「絵画『東京大空襲』を解剖する」ゲスト 岡本信治郎
聞き手:平川克美
アシスタント:五十川藍子
昭和8年生まれの岡本信治郎さんが、終戦を迎えたのは12歳の夏。約50km離れた疎開先から見た東京大空襲が忘れられず、このたび60年越しで描いた大作『東京大空襲』が来夏の公開を待っています。画家を志したのは18歳。印象派、ソール・スタインバーグ、パウル・クレー、ジョルジュ・スーラらの影響からユニークな線画や不思議な明るさを持つ作風を確立し、911のショックで戦争を描く決意をしました。画業の全貌を自ら振り返る、貴重なトークをお楽しみください。
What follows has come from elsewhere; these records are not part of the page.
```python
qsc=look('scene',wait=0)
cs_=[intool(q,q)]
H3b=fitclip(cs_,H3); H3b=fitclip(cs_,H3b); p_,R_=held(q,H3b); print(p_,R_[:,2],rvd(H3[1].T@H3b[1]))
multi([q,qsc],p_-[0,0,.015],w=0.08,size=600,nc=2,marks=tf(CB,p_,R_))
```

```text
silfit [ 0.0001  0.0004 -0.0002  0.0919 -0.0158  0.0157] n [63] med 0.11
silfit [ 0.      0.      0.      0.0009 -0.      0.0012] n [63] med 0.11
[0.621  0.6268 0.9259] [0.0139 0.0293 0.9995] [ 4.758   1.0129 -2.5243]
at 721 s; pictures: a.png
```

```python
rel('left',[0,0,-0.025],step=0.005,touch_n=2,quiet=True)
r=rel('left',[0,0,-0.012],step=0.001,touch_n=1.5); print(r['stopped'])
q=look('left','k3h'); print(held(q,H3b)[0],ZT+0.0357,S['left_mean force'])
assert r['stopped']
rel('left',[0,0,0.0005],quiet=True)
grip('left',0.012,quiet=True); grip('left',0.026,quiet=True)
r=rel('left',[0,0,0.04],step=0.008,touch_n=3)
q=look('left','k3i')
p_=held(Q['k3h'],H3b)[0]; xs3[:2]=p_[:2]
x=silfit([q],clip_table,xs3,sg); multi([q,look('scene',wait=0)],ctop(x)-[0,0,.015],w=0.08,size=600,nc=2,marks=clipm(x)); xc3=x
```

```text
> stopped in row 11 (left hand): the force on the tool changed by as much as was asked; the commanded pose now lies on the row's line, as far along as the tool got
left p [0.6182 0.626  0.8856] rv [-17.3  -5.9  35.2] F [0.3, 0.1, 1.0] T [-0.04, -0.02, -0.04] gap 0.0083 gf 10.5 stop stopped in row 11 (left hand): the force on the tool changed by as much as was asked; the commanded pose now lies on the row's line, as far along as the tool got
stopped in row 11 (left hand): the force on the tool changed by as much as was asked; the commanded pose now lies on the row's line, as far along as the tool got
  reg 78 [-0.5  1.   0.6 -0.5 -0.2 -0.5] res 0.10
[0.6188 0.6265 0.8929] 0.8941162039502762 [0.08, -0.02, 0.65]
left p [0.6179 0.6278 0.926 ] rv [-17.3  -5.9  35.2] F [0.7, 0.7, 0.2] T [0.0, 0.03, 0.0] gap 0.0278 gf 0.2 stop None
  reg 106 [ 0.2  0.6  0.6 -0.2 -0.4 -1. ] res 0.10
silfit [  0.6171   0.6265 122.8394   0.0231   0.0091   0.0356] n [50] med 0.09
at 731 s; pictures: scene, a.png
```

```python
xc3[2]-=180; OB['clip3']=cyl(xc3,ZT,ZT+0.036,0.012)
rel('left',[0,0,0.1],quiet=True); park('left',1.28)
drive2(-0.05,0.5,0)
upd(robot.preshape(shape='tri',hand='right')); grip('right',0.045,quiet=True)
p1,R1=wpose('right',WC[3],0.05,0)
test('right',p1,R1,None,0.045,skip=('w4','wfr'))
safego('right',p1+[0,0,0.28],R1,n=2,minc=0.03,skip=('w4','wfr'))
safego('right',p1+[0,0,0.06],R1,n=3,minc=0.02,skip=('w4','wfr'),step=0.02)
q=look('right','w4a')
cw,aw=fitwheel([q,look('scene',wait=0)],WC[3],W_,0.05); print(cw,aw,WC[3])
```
プラスワンでは、岡本さんの絵画的再出発となる新作『東京大空襲』を徹底解剖します。画面の中央には靖国神社に参拝する小泉純一郎元首相。空を飛ぶB-29はヤマタノオロチとなり、八百万の神を一神教化した大日本帝国の正体も暴こうとしています。まさに意味の洪水が画面に渦巻く叙事詩的な「読む絵画」。そこには、戦争と平和はひとつの連続した概念だと考える画伯の歴史観が塗り込められています。神なき宗教画を解くヒント満載のトーク。来年の公開が待ちきれません。